Neste paradigma estratégico, as acusações e as subsequentes comparências em tribunal são uma dádiva dos deuses políticos. Trump é um candidato à raiva e ao ressentimento, o que sempre teve uma qualidade estranha para alguém que era milionário no ensino médio. Como o homem com vaso sanitário dourado pode ser vítima? A queixa de White foi a subida de Trump ao pódio das vítimas em suas corridas anteriores. Isso ainda é essencial para a candidatura de Trump, mas agora, nas suas palavras, ele pode acrescentar o fardo da perseguição por parte de procuradores corruptos (e na sua maioria não-brancos) à cruz que carrega até aquela colina do Calvário chamada Casa Branca.
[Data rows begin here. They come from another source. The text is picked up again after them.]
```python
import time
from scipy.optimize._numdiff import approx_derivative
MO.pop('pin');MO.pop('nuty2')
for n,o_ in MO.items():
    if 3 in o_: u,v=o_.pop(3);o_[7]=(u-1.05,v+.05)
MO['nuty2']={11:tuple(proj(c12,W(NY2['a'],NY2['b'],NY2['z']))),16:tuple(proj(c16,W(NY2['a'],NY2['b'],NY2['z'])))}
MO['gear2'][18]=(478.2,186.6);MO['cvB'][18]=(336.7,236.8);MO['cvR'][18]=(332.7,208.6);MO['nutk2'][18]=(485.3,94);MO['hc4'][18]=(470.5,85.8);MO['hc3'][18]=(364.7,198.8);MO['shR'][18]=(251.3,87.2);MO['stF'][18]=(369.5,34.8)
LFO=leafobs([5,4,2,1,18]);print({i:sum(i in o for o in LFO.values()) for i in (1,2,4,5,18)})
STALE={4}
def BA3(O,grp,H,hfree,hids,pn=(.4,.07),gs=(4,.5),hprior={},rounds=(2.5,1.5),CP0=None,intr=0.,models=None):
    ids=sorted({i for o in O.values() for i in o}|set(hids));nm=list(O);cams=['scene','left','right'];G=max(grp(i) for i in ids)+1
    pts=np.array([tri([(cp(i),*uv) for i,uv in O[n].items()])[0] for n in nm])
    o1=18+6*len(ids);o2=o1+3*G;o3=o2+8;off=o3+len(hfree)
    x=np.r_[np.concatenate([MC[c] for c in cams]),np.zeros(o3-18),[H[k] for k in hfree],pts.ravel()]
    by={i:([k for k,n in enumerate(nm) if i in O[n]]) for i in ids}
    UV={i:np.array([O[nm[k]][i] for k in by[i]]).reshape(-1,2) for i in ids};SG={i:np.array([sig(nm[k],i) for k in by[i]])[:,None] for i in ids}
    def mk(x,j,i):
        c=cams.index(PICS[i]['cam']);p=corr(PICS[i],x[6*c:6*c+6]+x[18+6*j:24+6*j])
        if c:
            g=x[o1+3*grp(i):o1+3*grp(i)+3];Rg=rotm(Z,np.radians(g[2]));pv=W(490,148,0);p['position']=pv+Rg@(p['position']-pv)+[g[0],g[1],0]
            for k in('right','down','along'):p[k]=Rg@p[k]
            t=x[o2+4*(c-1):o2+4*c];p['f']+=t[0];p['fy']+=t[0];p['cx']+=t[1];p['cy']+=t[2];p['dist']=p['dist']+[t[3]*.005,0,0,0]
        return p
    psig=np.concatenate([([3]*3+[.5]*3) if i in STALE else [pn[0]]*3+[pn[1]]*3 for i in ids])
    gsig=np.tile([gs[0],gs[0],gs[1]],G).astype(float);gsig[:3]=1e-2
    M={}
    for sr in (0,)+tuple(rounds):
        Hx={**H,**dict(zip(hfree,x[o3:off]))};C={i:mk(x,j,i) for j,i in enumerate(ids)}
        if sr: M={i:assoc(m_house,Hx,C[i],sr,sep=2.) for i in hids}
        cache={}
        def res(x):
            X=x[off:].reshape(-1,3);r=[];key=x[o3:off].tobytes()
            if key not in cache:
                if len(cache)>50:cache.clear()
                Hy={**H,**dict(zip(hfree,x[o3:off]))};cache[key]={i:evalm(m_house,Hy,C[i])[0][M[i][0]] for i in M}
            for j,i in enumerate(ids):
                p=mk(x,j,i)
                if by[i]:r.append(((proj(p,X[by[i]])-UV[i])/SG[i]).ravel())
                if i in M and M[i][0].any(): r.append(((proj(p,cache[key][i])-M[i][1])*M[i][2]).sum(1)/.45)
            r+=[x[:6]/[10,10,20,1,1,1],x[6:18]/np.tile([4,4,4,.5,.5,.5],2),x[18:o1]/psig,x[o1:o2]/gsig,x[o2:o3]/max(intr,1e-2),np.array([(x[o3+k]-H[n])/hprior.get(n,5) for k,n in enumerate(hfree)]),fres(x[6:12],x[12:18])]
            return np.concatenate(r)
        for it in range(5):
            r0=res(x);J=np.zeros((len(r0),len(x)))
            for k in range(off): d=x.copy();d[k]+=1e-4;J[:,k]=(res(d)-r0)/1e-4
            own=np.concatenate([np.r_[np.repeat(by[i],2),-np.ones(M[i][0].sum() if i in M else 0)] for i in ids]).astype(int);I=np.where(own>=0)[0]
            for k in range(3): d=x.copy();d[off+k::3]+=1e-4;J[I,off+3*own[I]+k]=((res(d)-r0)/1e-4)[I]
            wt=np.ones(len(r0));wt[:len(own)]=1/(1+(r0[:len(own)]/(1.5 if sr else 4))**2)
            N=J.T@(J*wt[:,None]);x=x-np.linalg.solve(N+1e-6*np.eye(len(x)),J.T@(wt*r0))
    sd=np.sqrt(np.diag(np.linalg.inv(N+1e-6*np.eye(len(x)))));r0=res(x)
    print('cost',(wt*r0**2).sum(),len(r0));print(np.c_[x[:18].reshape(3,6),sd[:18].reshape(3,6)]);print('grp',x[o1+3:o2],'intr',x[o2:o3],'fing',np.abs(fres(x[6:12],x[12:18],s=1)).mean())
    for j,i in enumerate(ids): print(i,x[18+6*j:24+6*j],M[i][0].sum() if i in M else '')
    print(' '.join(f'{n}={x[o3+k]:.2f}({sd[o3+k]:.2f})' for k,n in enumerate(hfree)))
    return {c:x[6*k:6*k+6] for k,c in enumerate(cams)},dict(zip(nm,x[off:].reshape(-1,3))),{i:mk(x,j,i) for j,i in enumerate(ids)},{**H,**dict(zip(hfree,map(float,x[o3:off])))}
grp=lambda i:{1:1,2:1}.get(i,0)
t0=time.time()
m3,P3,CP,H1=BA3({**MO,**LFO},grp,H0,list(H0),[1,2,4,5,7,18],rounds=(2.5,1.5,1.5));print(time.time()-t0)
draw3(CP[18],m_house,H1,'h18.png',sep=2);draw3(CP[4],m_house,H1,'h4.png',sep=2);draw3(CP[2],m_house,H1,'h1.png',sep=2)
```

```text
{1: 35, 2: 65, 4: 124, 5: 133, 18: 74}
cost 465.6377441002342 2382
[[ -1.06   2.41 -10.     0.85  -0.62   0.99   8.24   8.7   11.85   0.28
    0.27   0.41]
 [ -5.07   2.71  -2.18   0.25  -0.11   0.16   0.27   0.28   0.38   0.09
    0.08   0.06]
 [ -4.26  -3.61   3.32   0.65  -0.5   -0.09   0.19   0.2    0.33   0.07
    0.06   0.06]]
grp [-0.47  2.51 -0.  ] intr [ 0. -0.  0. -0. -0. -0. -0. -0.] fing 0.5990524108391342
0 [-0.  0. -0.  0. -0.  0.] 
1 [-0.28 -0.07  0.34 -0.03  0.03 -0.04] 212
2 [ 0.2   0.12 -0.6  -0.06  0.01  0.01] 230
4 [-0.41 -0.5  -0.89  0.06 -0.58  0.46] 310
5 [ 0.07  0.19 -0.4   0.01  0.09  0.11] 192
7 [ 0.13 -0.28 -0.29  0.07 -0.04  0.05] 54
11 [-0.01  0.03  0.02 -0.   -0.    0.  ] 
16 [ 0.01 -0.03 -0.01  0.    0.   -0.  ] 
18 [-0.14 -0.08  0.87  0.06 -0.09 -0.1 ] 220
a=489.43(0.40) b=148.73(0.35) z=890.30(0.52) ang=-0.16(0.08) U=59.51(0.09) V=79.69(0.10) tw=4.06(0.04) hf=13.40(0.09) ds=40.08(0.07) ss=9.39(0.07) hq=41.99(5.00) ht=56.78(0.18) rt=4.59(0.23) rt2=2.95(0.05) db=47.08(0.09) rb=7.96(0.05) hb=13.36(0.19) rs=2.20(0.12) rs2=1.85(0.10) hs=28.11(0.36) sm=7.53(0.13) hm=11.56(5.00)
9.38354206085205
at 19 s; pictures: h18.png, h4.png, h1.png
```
Seis semanas ou mais é um longo prazo para um artista de 77 anos em um show solo sem substituto. O juiz deixou corretamente claro que não permitirá que a eleição iminente afete o processo. A energia dos primeiros dias desaparecerá na longa tarefa de uma provação. Para mim, este julgamento é realmente sobre se o Sr. Trump realmente pagou US$ 130 mil a uma estrela pornô sem qualquer sexo para mostrar. Esse absurdo pode começar a ser absorvido pelos poucos eleitores que ainda estão em jogo. Mas não devemos normalizar o quão extraordinário é que Trump ainda seja um candidato viável à presidência. A campanha de Biden assistirá ao desenrolar do espetáculo, perguntando: “Como esse cara ainda está na corrida?”

É uma boa pergunta. Mas ele é. E ele pode vencer.

Stuart Stevens é um ex-consultor político republicano que trabalhou em muitas campanhas para cargos federais e estaduais, incluindo as campanhas presidenciais de George W. Bush e Mitt Romney.